Anis Byarwati: Pertumbuham Ekonomi Nasional Stagnan, Terobosan Secara Fiskal dan Sektoral Dibutuhkan - Telusur

Anis Byarwati: Pertumbuham Ekonomi Nasional Stagnan, Terobosan Secara Fiskal dan Sektoral Dibutuhkan

Ketua DPP PKS Bidang Ekonomi dan Keuangan, Anis Buarwati. (Ist).

telusur.co.id - Ketua DPP PKS Bidang Ekonomi dan Keuangan, Anis Byarwati, mengungkapkan bahwa dalam lebih dari satu dekade terakhir, pertumbuhan ekonomi nasional stagnan pada angka sekitar 5%. Ia juga menyoroti bahwa sumber pertumbuhan, baik dari sisi pengeluaran maupun komponen produksi, tidak mengalami perubahan signifikan baik dari segi kontribusi maupun tingkat pertumbuhan.

“Konsumsi rumah tangga menyumbang sekitar 53% dengan tingkat pertumbuhan 4%-5%, sementara sektor manufaktur berkontribusi sekitar 18% dengan pertumbuhan 3%-4%. Jika tidak ada terobosan, perekonomian nasional akan terus terjebak pada angka lima persen,” jelasnya di Kompleks DPR RI, Senayan, Jakarta, Senin (18/11/24).

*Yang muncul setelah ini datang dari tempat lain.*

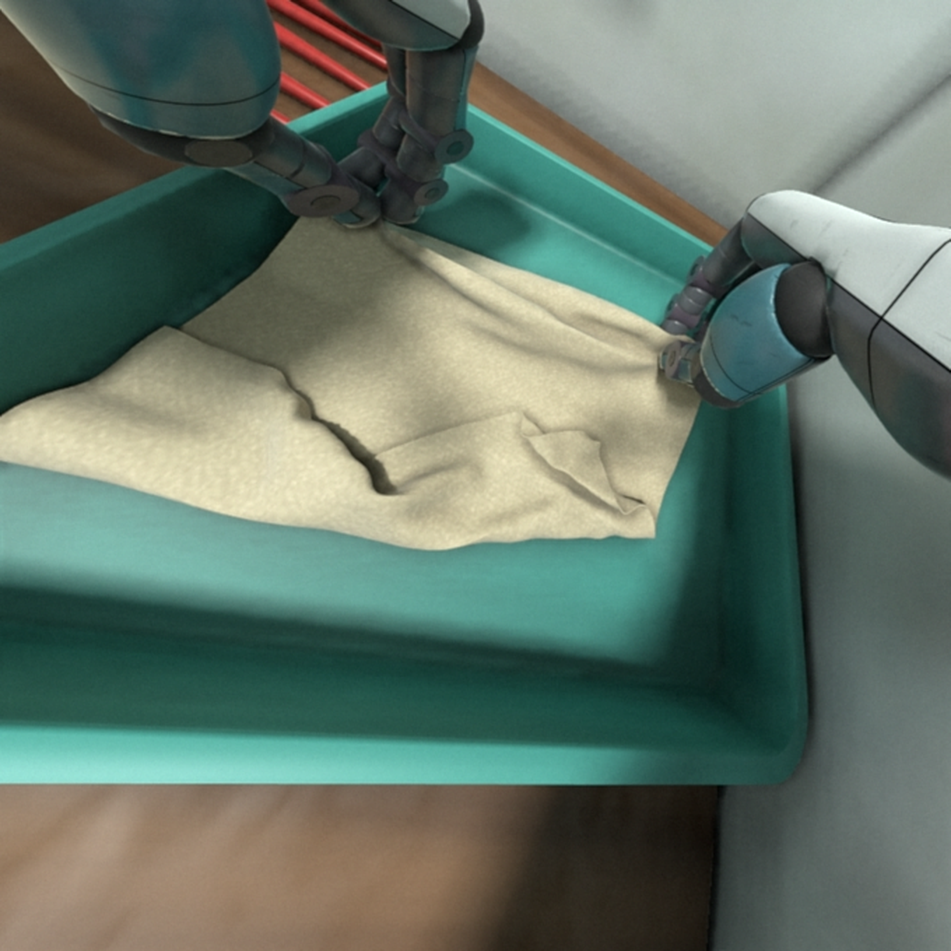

Sebagai anggota Komisi XI DPR RI, Anis menyebut bahwa Presiden Joko Widodo pernah menargetkan pertumbuhan ekonomi mencapai 7%, sedangkan Presiden Prabowo menargetkan 8%. Namun, untuk mencapai visi Indonesia maju 2045 dan keluar dari jebakan kelas menengah (middle income trap), pertumbuhan ekonomi harus mencapai 6%-7%.

“Sampai saat ini, belum ada terobosan signifikan, baik secara fiskal maupun sektoral, yang mampu mendorong pertumbuhan ekonomi ke tingkat lebih tinggi,” tambahnya.

Anis juga mengkritisi perbedaan antara laporan pemerintah mengenai tingkat kesejahteraan masyarakat dan kondisi riil di lapangan.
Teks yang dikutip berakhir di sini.